Pintu ruang meetingpun terbuka lebar, satu persatu direksi sudah mulai pada duduk. Tatapan mereka begitu campur aduk, heran, tersinggung, deg degan, panik tapi semua itu Arsen tidak peduli akan semua itu. Yang terpenting sekarang adalah menyelesaikan satu persatu masalah sebelum ke inti masalah.
Ia berjalan lurus ke ujung meja, duduk dan terdiam sejenak, kemudian matanya menyapu ke seluruh para pekerja yang duduk dihadapannya saat ini mengelilingi meja rapat saat itu.
"Kek, kita mulai."
"Silahkan, kakeh serahkan semuanya sama kamu." Arsen mengangguk mengerti, "Oke semua, Gue enggak punya banyak waktu, jadi kita langsung aja, mulai hari ini semua proyek ekspansi yang belum fix,..TAHAN!."
"Pardon sir, salah satu direksi mengangkat tangannya untuk angkat suara, Arsen langsung memberikan kesempatan untuk berbicara "Please"
"Pak Arsen, itu suatu keputusan besar, sementara kita sudah jalan,.."
"I don't Care about that!, Gue bilang tahan ya tahan!"
nada Arsen datar tapi begitu tajam, kalau ada yang keberatan ya silahkan keluar sekarang." semua saling memandang satu sama lain, saling menggerakkan alisnya masing masing seolah saling memberikan kode. Dan semua itu Arsen perhatikan gelagat semuanya satu persatu.
semua hanya terdiam tak ada yang berani membantah dan berani lanjut bicara. "Perusahaan ini lagi butuh kestabilan bukan keambisian" tangannya mengepal pelan dibawah meja. "Dan gue butuh semua selesai dengan cepat!"
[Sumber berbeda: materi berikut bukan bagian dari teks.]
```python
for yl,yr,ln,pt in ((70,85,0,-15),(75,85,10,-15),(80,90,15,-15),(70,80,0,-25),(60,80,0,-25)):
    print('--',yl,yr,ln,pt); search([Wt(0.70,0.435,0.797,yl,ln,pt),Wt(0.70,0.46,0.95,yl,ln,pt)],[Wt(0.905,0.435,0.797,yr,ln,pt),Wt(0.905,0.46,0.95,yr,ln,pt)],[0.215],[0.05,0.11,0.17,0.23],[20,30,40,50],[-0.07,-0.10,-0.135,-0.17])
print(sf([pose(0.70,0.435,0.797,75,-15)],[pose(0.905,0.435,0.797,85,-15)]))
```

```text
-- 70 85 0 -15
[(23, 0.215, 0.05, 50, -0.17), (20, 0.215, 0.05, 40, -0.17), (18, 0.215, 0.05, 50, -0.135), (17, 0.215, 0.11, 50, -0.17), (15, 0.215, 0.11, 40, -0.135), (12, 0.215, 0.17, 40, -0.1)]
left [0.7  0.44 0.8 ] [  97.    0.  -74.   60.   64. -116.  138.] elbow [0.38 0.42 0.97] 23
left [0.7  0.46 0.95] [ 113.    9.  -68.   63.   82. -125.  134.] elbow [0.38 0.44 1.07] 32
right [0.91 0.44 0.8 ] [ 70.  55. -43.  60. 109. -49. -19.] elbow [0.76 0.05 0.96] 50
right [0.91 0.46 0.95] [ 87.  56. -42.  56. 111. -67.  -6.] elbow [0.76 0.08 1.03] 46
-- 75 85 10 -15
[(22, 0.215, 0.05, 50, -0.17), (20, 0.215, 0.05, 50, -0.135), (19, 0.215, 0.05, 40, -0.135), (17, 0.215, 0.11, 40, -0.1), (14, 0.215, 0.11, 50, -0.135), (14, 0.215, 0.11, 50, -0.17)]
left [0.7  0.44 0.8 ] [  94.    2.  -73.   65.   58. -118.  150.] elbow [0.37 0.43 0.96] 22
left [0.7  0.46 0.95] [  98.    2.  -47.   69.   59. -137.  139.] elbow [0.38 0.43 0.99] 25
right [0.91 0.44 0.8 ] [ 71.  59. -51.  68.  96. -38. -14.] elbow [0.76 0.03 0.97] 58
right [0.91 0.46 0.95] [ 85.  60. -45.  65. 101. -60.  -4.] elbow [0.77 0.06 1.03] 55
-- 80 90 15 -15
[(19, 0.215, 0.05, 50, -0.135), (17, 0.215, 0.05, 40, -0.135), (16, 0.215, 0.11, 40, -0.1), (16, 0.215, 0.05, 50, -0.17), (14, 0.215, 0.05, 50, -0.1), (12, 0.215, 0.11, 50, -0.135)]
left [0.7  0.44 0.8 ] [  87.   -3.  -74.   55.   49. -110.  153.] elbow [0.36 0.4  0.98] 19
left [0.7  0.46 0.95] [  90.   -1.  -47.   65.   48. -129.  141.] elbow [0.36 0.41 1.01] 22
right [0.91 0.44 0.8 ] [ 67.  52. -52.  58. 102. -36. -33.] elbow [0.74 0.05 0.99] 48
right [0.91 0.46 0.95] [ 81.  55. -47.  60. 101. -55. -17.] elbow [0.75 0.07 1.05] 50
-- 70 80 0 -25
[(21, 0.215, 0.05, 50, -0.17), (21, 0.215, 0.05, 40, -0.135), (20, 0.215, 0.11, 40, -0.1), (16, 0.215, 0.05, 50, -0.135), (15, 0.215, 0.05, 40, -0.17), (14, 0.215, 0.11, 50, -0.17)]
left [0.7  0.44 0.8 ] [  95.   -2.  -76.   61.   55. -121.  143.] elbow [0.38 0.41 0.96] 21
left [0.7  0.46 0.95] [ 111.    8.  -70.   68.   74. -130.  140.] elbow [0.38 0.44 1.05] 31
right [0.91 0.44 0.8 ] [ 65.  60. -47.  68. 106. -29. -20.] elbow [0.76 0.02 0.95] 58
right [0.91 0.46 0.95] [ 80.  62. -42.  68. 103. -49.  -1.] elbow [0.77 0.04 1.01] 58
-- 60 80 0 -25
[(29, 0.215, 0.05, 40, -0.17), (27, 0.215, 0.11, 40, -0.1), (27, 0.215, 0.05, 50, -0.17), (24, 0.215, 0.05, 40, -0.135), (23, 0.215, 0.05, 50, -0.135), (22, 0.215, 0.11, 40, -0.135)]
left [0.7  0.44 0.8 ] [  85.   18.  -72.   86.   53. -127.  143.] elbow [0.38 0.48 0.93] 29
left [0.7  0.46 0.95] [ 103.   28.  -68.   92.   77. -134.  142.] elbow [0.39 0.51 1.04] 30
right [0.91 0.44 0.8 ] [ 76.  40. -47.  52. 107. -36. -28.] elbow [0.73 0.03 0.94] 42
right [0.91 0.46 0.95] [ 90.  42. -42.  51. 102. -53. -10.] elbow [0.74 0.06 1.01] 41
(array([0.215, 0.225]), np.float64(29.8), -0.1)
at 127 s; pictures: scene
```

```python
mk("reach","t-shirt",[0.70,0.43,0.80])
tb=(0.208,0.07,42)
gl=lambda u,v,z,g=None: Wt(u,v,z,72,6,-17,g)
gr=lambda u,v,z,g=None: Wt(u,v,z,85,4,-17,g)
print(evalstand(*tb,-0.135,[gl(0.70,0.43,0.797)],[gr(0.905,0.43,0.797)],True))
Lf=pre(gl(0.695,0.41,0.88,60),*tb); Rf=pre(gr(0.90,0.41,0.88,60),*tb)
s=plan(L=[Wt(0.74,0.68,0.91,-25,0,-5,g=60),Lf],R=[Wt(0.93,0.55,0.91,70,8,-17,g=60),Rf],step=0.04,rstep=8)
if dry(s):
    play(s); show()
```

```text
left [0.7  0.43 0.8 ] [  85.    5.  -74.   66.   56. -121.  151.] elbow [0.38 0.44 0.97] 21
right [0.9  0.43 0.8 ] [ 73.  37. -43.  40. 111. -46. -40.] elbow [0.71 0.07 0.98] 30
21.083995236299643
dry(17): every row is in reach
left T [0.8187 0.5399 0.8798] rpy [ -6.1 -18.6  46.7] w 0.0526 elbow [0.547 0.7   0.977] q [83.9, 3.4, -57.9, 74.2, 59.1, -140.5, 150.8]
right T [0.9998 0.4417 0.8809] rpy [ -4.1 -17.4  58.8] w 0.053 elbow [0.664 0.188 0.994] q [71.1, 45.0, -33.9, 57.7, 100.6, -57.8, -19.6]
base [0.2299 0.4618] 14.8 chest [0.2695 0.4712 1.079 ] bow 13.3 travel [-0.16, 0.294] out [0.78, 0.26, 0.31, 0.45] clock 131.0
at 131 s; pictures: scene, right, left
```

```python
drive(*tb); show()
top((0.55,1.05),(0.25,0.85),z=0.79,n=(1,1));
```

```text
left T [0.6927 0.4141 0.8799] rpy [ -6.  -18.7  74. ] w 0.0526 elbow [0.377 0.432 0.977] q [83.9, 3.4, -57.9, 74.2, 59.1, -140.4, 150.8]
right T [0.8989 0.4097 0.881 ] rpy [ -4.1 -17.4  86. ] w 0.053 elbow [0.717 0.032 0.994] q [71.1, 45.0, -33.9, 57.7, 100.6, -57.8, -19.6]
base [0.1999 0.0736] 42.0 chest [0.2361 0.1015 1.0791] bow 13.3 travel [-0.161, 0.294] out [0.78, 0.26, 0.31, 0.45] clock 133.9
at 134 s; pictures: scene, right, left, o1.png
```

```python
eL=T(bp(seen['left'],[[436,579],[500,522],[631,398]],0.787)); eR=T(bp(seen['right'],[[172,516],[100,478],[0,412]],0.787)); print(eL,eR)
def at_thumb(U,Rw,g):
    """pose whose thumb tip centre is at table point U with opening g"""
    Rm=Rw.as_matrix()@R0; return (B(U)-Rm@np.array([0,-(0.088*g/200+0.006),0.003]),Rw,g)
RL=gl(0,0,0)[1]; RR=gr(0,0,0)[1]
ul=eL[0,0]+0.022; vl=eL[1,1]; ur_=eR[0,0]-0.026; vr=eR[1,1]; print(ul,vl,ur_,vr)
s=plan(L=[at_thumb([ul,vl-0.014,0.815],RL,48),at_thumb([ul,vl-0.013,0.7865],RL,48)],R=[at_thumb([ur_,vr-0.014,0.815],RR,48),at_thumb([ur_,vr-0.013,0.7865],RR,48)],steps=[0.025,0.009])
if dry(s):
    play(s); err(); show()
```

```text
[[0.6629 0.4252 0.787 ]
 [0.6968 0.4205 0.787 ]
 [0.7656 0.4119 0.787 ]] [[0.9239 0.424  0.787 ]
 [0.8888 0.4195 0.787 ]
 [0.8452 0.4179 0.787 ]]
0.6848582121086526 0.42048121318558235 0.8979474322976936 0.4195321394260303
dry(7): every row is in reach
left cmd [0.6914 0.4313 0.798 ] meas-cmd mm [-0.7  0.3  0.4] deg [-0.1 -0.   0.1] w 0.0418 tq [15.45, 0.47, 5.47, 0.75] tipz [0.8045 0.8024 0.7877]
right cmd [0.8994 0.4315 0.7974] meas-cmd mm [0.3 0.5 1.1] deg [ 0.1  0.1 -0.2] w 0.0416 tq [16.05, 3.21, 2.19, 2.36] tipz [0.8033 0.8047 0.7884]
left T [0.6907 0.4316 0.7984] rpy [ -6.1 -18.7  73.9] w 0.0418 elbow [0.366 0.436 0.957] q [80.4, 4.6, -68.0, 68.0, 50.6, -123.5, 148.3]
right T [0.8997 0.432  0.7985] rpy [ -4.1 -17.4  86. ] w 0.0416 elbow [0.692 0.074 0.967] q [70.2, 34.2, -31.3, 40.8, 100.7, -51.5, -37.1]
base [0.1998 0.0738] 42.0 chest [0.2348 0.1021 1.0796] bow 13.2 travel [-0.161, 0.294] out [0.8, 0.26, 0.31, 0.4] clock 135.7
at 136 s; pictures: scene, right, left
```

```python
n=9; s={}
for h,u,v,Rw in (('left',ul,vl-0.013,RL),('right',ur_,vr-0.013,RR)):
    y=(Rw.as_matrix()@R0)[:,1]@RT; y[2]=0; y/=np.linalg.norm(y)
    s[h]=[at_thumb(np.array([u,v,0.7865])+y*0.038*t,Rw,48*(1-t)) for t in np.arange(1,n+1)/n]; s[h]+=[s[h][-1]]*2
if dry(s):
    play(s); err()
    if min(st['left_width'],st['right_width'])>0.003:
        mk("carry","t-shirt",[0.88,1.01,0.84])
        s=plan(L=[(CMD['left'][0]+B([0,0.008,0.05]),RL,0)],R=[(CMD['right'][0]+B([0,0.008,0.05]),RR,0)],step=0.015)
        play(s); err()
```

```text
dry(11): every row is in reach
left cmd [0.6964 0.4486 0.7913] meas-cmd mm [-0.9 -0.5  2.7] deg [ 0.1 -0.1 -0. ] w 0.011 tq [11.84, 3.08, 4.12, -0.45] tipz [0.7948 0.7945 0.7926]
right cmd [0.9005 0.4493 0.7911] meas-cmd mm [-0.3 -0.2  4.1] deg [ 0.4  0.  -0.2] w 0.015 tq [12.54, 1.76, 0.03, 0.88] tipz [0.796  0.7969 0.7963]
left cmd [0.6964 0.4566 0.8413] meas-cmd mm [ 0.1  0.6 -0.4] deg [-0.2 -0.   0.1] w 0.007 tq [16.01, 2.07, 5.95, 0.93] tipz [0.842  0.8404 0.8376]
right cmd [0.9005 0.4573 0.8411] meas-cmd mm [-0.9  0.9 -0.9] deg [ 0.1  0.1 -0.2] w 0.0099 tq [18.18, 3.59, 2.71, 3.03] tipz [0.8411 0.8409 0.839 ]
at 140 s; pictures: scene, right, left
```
Disisi lain jakarta yang terasa begitu jauh dan lebih sempit dari yang dibayangkan untuk Lola malam itu " Apa?! Sekarang?! Suara Lola naik satu oktaf. Didepannya Darto berdiri dengan wajah yang begitu santai yang justru bikin darahnya makin naik.
"Iyo mbak e, itu ada bapak mbae katanya mbae suruh kedepan, kalau tidak lima belas menit lagi pak gembul yang akan datang jembut mbae"
Lola menatapnya tidak percaya. “Lo bercanda kan?”
“Enggak mbae." Tangannya langsung dingin.
“Ya Alloh To, tolongin gue bilang aja gue kagak ada ya, gue enggak mau dibawa sama bapak, gue mau dinikah paksa To sama anaknya pak gembul."
"Owalah, Kenapa nggak bilang dari tadi Mbae, sek sek, Darto mikir dulu."
"Darto kelamaan gue mau kabur aja kalo gitu."
"Yowes Mbae gini aja, mbae di sini aja biar Darto yang hadepin Yo, jangan takut Darto sudah dapet pesan dari bos Arden kalo harus jaga mbak Lola."
"Yaudah To, bilang aja gue lagi kemana kek gitu gue enggak mau ketemu sama tuh orang."
Ponsel Lola beberapa kali berbunyi, melihat bapaknya yang terus menerus menghubungi membuat Lola benar benar frustasi dibuatnya. Sementara bapak Lola sudah ada diluar pagar rumah catur tersebut.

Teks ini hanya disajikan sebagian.